The badly timed New York Times Magazine profile of Texas Democratic gubernatorial candidate Wendy Davis may have called her biographical falsehoods “politically exquisite,” but to the public editor of the newspaper, it was not enough to prevent the piece from being sexist.
Public Editor Margaret Sullivan wrote a reply this weekend to criticism of the extensive feature on Davis, which acknowledges her lies while also praising her for them and attempts to spin them into a flattering portrait of the candidate. To Sullivan, the end result was not flattering in the least.
Sullivan’s column concerned both the New York Times Magazine cover on “Planet Hillary” (which she described as “simply bizarre”) and the profile of Davis, which she was inclined to see as closer to sexist than merely strange. She began her analysis with the caveat that she is not entirely sure if it is possible to write about the life of a female politician without avoiding a mildly offensive tone about a woman’s ability to have a career: “When an article sets out to examine gender bias, how can it avoid perpetuating that bias along the way?” She calls author Robert Draper’s piece “well-intentioned” but ultimately concludes that it furthers the narrative that Davis lied about being a good mother and continues to push stereotypes about women in politics.
It was not just the text of the piece but the presentation to which Sullivan took offense. The “outdated” headline (“Can Wendy Davis Have It All?”) and the subheadline accusing Davis of “political mythmaking,” Sullivan argues, suggest that “Ms. Davis is spinning a big lie.” In corroborating the fact that Davis’s backstory is in large part a myth, Sullivan argues Draper is “splitting hairs.” She concludes that she hopes the failings of both the Clinton and Davis profiles will teach future writers of profiles where the pitfalls are located and how to avoid them.

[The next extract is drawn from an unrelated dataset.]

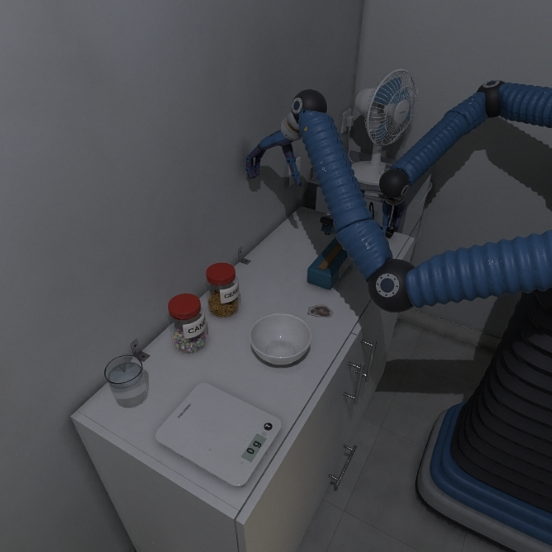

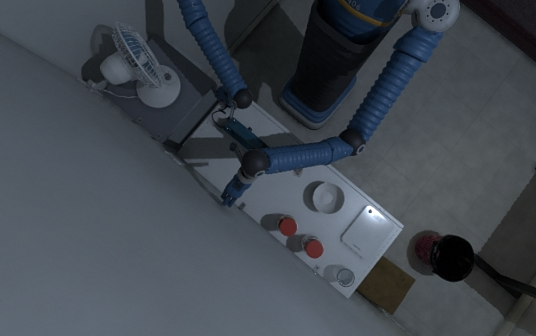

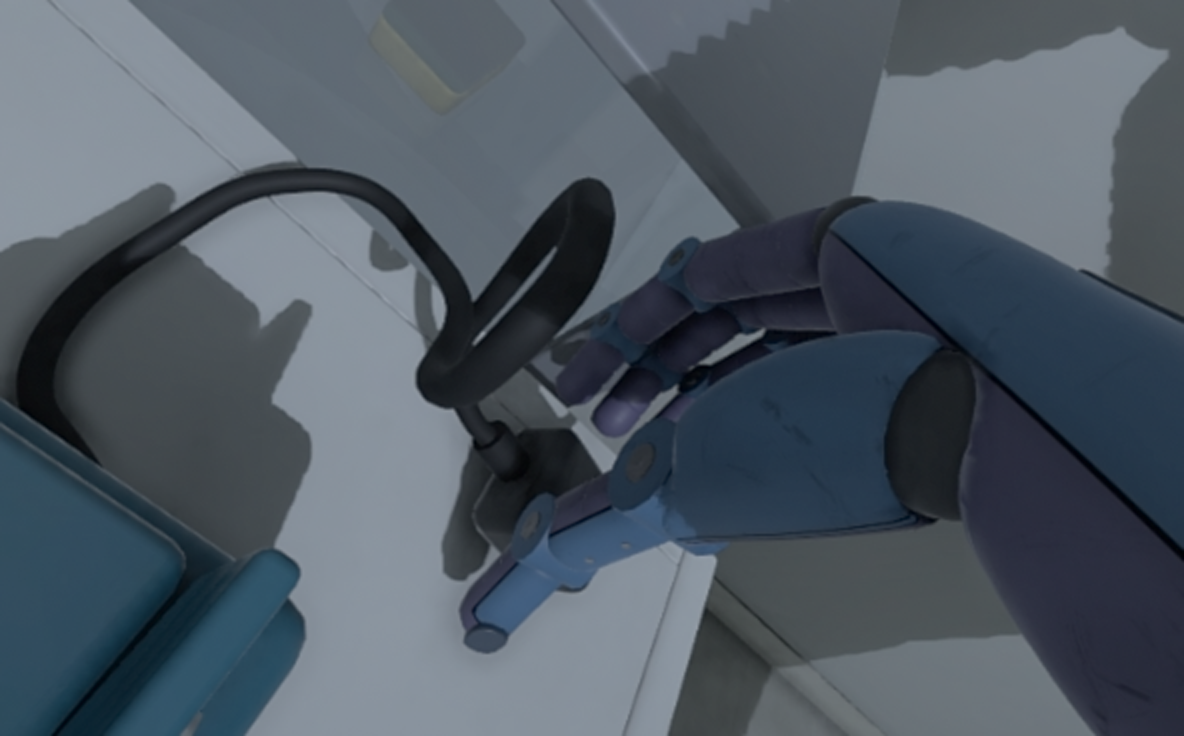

Sullivan gives Draper a chance to respond, and he does indeed point out that much of the criticism he has received has come from the right, who viewed his flattery of her campaign (and even of her proven lies) as simply that: flattery. He added that he felt “duty-bound” to note the mistakes she had made in telling her story as a journalist and left it at that, while also being “acutely conscious” of the difficulties of writing about gender politics. Draper responded online, as well, joking that Sullivan had found him “guilty of being a sexist dipshit,” but immediately defended himself in the next tweet: “Or possibly guilty of committing an act of journalism – in this case examining a campaign’s admittedly inaccurate narrative. I’m OK with it.” Draper also replied on Facebook, his response posted in part to The Nation:
I think when a politician calculatedly runs on his/her life story & the representation of that story proves to be inaccurate, reporters are required to examine that story in detail, else they become complicit in the narrative-shading.
Draper’s account did indeed acknowledge that Davis has propagated misstatements about the way she ran her life. It also praised those falsehoods for how keenly they would have been able to garner support if they were true, and the piece ultimately does little to promote the idea that Davis has time and again proven to be untrustworthy. There, too, the limits of gender politics betray Draper: Davis’s inconsistencies run the gamut from her support of gun rights to outright being a Republican, and most of them have little obvious place in a story about a spunky woman running for a top office.